Construction of Redox-sensitive Liposomes Modified by Glycyrrhetinic Acid and Evaluation of Anti-hepatocellular Carcinoma Activity.

The aim of this study was to construct a bifunctional liposome with hepatic-targeting capacity by modifying with a targerting ligand and an intracellular tumor reduction response functional group to deliver drugs precisely to focal liver tissues and release them in large quantities in hepatocellular carcinoma cells. This could improve drug efficacy and reduce toxic side effects at the same time. First, the bifunctional ligand for lipsome was successfully obtained by chemically synthesizing it from the hepatic-targeting glycyrrhetinic acid (GA) molecule, cystamine, and the membrane component cholesterol. The ligand was then used to modify the curcumin liposomes. The particle size, and zeta potential of the liposomes were determined with a nanoparticle sizer, and the morphology was observed by transmission electron microscopy.
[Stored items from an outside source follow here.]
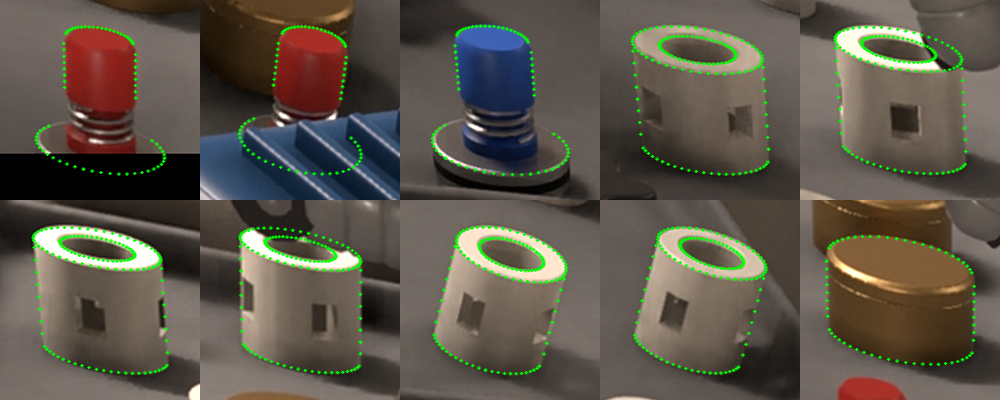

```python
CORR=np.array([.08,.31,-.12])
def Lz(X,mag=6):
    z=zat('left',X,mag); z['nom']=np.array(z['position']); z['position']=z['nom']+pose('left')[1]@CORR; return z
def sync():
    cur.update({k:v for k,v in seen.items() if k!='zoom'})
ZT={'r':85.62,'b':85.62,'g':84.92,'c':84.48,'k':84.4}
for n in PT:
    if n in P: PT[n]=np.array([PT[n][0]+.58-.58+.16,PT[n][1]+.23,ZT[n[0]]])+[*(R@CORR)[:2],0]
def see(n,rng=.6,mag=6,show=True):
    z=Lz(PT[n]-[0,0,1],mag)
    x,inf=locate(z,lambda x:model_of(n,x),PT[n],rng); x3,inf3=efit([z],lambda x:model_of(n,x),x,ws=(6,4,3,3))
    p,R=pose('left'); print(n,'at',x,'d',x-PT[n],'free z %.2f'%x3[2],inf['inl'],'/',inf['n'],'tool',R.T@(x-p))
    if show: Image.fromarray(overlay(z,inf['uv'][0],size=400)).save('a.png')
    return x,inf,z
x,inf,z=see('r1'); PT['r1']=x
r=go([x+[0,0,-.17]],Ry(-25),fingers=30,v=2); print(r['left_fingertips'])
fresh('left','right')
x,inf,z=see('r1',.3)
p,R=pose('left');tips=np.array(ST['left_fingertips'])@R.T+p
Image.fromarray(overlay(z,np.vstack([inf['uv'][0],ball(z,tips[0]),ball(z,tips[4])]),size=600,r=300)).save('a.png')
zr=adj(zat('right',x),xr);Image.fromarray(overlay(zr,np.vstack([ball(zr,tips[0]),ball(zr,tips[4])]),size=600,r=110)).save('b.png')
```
The encapsulation rate and drug release behavior were also determined. Further, the in vitro stability of the liposomes and the changes in the simulated reducing environment were determined. Finally, the in vitro antitumor activity and cellular uptake efficiency of the drug-loaded liposomes were investigated by performing cellular assays. The results showed that the prepared liposomes had a uniform particle size of 143.6±2.86nm with good stability and an encapsulation rate of 84.3±2.1%. Moreover, the particle size of the liposomes significantly increased and the structure was destroyed in a DTT reducing environment. Cellular experiments showed that the modified liposomes had better cytotoxic effects on hepatocarcinoma cells than both normal liposomes and free drugs. This study has great potential for tumor therapy and provides new ideas for the clinical use of oncology drugs in dosage forms.